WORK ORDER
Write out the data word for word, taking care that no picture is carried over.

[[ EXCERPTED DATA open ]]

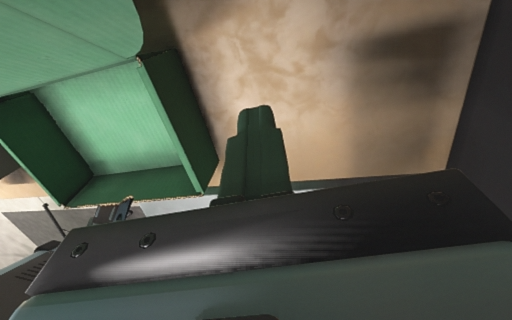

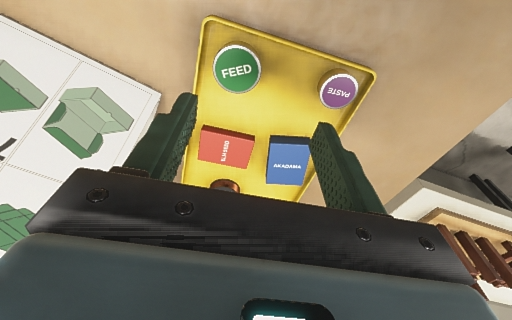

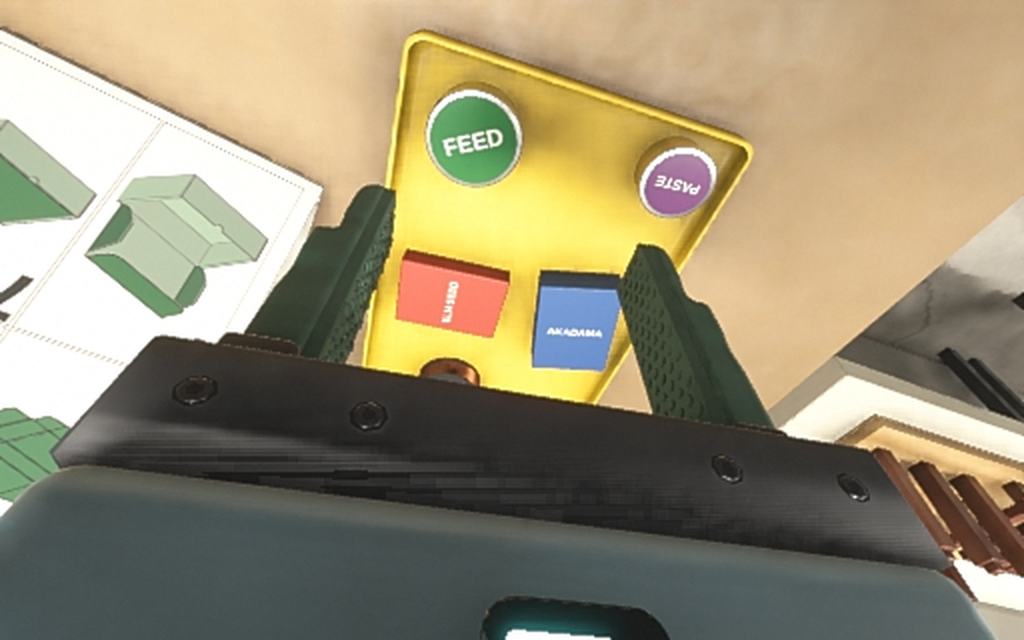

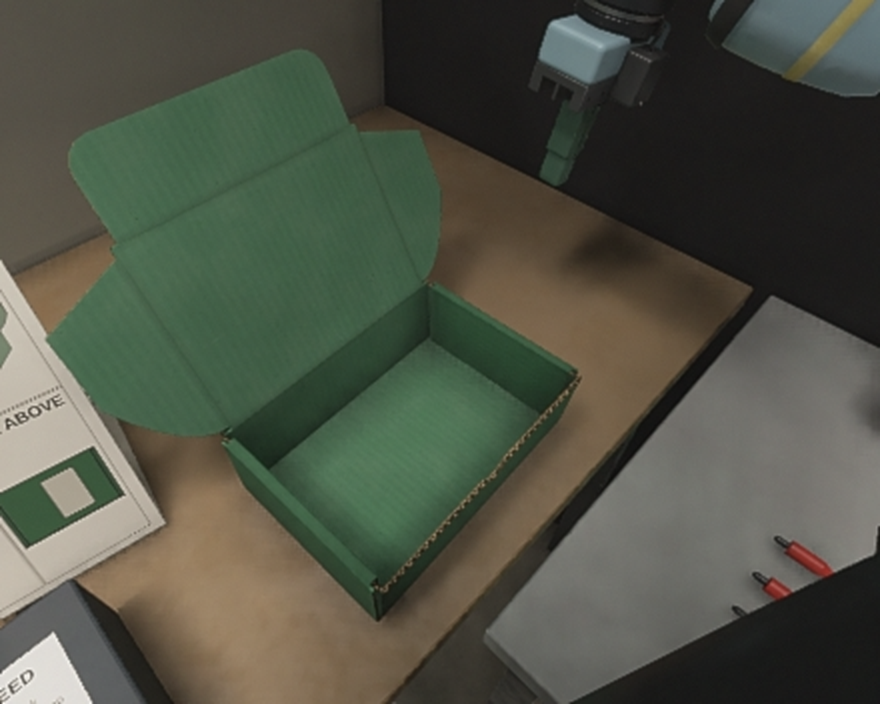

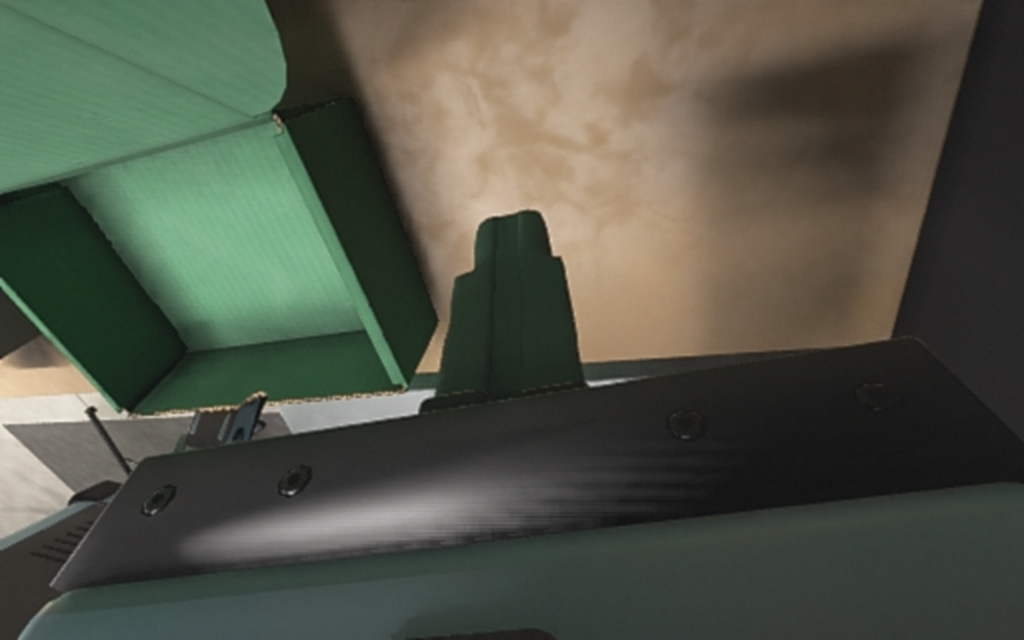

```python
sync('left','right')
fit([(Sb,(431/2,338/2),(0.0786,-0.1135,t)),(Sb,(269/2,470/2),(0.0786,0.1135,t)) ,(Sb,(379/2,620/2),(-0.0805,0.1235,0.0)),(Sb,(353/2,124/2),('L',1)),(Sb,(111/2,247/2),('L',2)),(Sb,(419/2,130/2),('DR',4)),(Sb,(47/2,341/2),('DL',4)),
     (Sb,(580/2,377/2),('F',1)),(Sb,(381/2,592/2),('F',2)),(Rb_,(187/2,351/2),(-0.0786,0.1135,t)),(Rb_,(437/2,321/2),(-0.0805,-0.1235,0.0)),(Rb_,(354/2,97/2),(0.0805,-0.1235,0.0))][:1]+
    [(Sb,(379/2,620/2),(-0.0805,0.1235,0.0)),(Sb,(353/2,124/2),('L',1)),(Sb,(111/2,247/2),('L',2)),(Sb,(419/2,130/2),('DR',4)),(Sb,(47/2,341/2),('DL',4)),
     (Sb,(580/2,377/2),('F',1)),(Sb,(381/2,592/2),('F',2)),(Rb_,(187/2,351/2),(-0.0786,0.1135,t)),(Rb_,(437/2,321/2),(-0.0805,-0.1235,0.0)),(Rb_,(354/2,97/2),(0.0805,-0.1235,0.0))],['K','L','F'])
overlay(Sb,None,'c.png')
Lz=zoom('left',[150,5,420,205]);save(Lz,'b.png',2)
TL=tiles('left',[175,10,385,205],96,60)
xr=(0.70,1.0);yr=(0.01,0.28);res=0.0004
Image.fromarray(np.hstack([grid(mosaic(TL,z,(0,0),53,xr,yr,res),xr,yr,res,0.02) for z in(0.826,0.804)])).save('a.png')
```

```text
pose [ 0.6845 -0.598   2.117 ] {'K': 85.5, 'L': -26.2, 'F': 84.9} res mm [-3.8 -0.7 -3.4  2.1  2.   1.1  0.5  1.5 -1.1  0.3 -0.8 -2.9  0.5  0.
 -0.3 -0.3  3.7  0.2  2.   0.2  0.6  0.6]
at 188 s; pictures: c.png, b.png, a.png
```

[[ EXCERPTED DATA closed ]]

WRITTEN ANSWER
```python
sync('left','right')
fit([(Sb,(431/2,338/2),(0.0786,-0.1135,t)),(Sb,(269/2,470/2),(0.0786,0.1135,t)) ,(Sb,(379/2,620/2),(-0.0805,0.1235,0.0)),(Sb,(353/2,124/2),('L',1)),(Sb,(111/2,247/2),('L',2)),(Sb,(419/2,130/2),('DR',4)),(Sb,(47/2,341/2),('DL',4)),
     (Sb,(580/2,377/2),('F',1)),(Sb,(381/2,592/2),('F',2)),(Rb_,(187/2,351/2),(-0.0786,0.1135,t)),(Rb_,(437/2,321/2),(-0.0805,-0.1235,0.0)),(Rb_,(354/2,97/2),(0.0805,-0.1235,0.0))][:1]+
    [(Sb,(379/2,620/2),(-0.0805,0.1235,0.0)),(Sb,(353/2,124/2),('L',1)),(Sb,(111/2,247/2),('L',2)),(Sb,(419/2,130/2),('DR',4)),(Sb,(47/2,341/2),('DL',4)),
     (Sb,(580/2,377/2),('F',1)),(Sb,(381/2,592/2),('F',2)),(Rb_,(187/2,351/2),(-0.0786,0.1135,t)),(Rb_,(437/2,321/2),(-0.0805,-0.1235,0.0)),(Rb_,(354/2,97/2),(0.0805,-0.1235,0.0))],['K','L','F'])
overlay(Sb,None,'c.png')
Lz=zoom('left',[150,5,420,205]);save(Lz,'b.png',2)
TL=tiles('left',[175,10,385,205],96,60)
xr=(0.70,1.0);yr=(0.01,0.28);res=0.0004
Image.fromarray(np.hstack([grid(mosaic(TL,z,(0,0),53,xr,yr,res),xr,yr,res,0.02) for z in(0.826,0.804)])).save('a.png')
```

```text
pose [ 0.6845 -0.598   2.117 ] {'K': 85.5, 'L': -26.2, 'F': 84.9} res mm [-3.8 -0.7 -3.4  2.1  2.   1.1  0.5  1.5 -1.1  0.3 -0.8 -2.9  0.5  0.
 -0.3 -0.3  3.7  0.2  2.   0.2  0.6  0.6]
at 188 s; pictures: c.png, b.png, a.png
```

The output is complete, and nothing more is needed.